Bridgnorth

Borough

Published in The History of Parliament: the House of Commons 1660-1690, ed. B.D. Henning, 1983
Available from Boydell and Brewer

Background Information

Right of Election:

in the freemen

Number of voters:

1,000 in 1710

Elections

DateCandidate
13 Apr. 1660SIR WALTER ACTON, Bt.
 JOHN BENNET
26 Mar. 1661SIR WILLIAM WHITMORE, Bt.
 JOHN BENNET
17 July 1663SIR THOMAS WHITMORE vice Bennet, deceased
21 Feb. 1679SIR THOMAS WHITMORE
 SIR WILLIAM WHITMORE, Bt.
 John Wolryche
22 Aug. 1679SIR WILLIAM WHITMORE, Bt.
 SIR THOMAS WHITMORE
14 Feb. 1681SIR WILLIAM WHITMORE, Bt.
 SIR THOMAS WHITMORE
30 Mar. 1685SIR WILLIAM WHITMORE, Bt.
 ROGER POPE
11 Jan. 1689SIR WILLIAM WHITMORE, Bt.
 SIR EDWARD ACTON, Bt.

Main Article

The dominant interests in Bridgnorth at the Restoration were the Whitmores and Actons, both seated within three miles of the borough and related by marriage. Their politics were in agreement in 1660, and, probably by arrangement, Sir William Whitmore stood for the county while John Bennet, his brother-in-law and Sir Walter Acton were returned for Bridgnorth. One observer reported that ‘such a spirit is there set up and so active in Bridgnorth, and even this whole county, that I am verily afraid there will scarcely be either knight or burgess chosen amongst us that is not a very high Royalist’. In fact, a week before the election General George Monck wrote to the bailiffs recommending John Thurloe, a person ‘of known ability and fidelity to public and national interests’, for one of the seats. However, Thomas Gilbert, the Congregational minister, returned the letter to Thurloe with a report of the borough’s mood. He wrote

Never was stone more impetuously hurried downward by the inward pressure of its own natural weight and the foreign impressed force of the strongest hand than the sevenfold greater part of Bridgnorth are by the native bent of their own inclination and overpowerful sway of their great landlords, meeting together, irresistibly carried on to an high Cavalier choice of both their burgesses.

He concluded

that the general’s writing would be so far from speeding your election that his standing would not have carried his own at Bridgnorth, except he would have declared himself absolutely for the King, without any such terms as they hear are about to be offered him.

It is possible that Acton attempted to keep his seat at the election the following year when Whitmore was returned with Bennet, but there is no record of a contest.
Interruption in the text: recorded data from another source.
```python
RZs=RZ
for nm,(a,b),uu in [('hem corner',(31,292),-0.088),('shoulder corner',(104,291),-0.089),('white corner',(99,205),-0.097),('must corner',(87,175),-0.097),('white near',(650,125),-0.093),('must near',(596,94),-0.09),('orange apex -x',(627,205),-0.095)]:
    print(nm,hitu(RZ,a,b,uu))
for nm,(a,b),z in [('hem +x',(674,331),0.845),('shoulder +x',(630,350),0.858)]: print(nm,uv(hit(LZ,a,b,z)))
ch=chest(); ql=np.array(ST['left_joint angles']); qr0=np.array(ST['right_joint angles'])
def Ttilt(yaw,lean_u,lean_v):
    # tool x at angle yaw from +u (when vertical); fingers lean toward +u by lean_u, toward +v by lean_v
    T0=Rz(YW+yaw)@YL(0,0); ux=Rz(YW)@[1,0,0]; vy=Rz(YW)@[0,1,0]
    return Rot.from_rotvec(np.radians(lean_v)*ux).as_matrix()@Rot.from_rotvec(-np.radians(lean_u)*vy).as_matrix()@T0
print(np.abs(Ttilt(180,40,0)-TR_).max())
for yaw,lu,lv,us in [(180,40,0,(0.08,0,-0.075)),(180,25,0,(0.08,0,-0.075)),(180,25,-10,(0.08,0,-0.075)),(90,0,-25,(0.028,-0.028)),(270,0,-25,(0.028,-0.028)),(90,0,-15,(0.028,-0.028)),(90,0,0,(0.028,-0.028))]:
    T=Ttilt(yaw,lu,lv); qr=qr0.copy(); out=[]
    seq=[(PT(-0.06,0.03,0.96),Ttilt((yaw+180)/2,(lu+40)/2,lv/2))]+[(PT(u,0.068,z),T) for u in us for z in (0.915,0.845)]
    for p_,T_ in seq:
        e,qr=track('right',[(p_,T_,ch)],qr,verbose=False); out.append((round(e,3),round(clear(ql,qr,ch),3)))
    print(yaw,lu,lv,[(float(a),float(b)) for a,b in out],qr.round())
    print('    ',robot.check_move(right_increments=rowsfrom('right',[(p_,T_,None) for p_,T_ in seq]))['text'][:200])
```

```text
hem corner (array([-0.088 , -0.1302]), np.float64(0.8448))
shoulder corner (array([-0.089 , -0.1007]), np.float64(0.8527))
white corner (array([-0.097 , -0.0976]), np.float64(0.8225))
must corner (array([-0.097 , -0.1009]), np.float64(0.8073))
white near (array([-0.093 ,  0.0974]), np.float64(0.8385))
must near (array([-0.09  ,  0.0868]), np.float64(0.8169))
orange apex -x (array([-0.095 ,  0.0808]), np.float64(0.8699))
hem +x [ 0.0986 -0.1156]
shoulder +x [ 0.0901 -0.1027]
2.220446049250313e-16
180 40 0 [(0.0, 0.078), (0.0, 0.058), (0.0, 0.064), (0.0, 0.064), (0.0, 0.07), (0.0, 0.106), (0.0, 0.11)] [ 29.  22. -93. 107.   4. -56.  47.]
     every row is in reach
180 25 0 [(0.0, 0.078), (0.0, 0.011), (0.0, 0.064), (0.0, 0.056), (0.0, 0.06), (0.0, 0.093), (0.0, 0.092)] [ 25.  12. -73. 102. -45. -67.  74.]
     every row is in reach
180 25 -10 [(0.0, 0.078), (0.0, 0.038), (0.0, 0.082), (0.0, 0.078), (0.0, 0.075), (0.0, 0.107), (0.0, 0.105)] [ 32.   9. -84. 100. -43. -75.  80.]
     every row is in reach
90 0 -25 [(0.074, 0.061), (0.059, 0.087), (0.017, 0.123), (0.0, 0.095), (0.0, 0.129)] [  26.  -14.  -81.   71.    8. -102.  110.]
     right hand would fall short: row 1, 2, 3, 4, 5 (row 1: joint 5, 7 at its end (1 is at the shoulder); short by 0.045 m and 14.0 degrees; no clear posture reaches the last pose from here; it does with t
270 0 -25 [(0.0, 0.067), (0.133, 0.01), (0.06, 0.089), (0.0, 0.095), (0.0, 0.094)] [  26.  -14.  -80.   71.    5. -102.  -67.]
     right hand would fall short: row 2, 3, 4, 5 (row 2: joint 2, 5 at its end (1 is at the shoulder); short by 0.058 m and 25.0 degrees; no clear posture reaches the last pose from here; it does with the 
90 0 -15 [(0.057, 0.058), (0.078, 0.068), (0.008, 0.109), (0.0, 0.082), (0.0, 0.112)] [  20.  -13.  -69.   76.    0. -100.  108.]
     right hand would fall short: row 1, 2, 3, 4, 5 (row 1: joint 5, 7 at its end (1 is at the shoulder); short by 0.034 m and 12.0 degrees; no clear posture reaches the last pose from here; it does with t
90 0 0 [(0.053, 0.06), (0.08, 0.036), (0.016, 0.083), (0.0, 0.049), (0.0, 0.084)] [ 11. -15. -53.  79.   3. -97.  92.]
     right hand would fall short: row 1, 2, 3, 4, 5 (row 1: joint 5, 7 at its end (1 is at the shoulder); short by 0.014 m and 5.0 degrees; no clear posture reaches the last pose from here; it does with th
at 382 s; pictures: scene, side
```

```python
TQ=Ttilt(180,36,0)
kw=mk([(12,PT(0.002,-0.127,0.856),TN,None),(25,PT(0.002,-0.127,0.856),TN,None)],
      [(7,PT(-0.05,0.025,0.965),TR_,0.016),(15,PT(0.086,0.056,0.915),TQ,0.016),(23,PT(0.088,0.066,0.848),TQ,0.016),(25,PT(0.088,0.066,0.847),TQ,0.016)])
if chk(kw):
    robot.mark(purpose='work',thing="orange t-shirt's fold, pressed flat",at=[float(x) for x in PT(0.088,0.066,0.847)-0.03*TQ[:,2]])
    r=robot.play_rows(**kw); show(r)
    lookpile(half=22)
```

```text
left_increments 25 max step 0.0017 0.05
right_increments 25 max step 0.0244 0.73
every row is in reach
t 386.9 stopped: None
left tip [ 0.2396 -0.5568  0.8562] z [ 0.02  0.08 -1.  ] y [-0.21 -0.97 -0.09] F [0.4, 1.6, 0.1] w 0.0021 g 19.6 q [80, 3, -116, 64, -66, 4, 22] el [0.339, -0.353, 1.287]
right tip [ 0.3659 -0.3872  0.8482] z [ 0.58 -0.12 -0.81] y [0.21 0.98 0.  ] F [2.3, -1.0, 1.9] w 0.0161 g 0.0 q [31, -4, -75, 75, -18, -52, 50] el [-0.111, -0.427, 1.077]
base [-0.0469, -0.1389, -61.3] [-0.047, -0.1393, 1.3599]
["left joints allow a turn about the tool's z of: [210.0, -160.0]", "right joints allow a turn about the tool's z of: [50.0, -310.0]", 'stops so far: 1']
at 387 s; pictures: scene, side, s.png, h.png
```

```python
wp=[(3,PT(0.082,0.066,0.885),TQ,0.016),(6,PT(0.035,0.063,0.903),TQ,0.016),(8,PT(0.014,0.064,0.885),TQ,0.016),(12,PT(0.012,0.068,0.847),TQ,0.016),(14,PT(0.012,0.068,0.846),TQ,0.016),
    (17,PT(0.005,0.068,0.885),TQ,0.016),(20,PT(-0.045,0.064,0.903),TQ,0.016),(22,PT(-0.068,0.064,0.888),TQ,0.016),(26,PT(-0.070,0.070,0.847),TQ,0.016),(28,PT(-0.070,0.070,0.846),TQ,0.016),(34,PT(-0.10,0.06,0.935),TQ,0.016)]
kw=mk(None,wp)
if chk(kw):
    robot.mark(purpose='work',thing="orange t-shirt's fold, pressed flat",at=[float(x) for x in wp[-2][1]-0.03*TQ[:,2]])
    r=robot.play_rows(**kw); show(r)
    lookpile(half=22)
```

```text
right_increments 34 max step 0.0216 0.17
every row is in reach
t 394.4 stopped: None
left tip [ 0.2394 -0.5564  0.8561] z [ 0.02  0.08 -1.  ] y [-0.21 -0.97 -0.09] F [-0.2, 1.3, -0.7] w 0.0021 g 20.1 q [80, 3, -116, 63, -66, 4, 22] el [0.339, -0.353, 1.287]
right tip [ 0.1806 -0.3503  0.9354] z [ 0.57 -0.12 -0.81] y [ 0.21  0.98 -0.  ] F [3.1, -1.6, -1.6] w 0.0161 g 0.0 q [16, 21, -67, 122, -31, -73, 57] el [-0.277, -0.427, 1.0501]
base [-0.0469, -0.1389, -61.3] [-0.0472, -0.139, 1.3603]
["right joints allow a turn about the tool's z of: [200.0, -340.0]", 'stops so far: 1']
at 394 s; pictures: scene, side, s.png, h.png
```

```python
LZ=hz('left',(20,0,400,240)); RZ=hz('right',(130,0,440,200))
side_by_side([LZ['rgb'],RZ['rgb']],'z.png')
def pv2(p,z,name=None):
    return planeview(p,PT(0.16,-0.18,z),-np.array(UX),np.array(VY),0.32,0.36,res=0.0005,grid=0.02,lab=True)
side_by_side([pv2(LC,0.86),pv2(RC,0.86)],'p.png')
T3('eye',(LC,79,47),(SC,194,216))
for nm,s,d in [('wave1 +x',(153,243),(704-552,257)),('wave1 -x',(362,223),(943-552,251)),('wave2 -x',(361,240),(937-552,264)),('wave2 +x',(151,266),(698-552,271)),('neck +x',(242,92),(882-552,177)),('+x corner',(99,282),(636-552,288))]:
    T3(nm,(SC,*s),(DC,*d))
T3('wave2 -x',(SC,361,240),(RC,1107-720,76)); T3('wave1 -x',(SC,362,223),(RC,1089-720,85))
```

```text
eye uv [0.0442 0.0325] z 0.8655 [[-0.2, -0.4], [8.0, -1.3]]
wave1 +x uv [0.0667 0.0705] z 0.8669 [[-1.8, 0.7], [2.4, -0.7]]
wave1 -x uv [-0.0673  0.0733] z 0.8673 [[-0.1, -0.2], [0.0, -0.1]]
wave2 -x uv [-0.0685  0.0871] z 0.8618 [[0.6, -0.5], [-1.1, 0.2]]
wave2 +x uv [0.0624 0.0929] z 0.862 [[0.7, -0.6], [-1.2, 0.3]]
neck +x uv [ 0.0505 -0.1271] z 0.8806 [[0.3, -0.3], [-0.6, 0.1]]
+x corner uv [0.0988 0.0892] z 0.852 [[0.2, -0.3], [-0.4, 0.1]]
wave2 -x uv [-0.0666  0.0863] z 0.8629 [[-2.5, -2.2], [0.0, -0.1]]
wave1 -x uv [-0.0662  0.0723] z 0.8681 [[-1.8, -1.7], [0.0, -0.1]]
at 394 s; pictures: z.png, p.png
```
In 1662 the commissioners dismissed one of the bailiffs and seven aldermen and disfranchised ten ‘burgesses’. The Whitmores continued to exercise some indirect control over the corporation, organizing the non-resident ‘outvoters’, and a large number of resident freemen were their tenants. There was a report of a ‘long contest’ at the by-election following Bennet’s death; 182 new freemen were admitted in six weeks, but Whitmore’s brother was successful, and held the seat until his death. At the first election of 1679 the Whitmore interest was challenged by John Wolryche, the recorder, whose petition ‘complaining of undue practices in the bailiffs’ was never reported. The two brothers retained their seats throughout the exclusion crisis, though their politics diverged, and it was not until the Rye House Plot that the corporation produced a loyal address.1

Sir Thomas Whitmore died in 1683, and in 1685 his brother was returned with the courtier, Captain Roger Pope, who stood with the support of, and perhaps at the invitation of, the crown, and who had recently built an impressive house at Bridgnorth. In June 1688 the King’s agents declined to recommend candidates for Bridgnorth for the proposed Parliament because the corporation had a ‘quo warranto depending’. Although the charter had been surrendered, James, unable to win support from the local dissenters, simply renewed it ‘at charge’ in September. Sunderland, however, wrote directly to Pope to order him to stand. In the election to the Convention Sir Edward Acton, Wolryche’s successor as recorder, reasserted his interest and represented the borough without interruption until 1705.2

Author: J. S. Crossette

Notes

  • 1. Thurloe, vii. 888, 895; J. F. A. Mason, Bridgnorth, 26-27, 3233; Trans. Salop Arch. Soc. (ser. 4), v. 63; VCH Salop, iii. 276; CJ, ix. 578; London Gazette, 30 Aug. 1683.
  • 2. Mason, 27; G. Bellett, Antiqs. Bridgnorth, 196-7; CSP Dom. 168-9, pp. 261, 266, 276.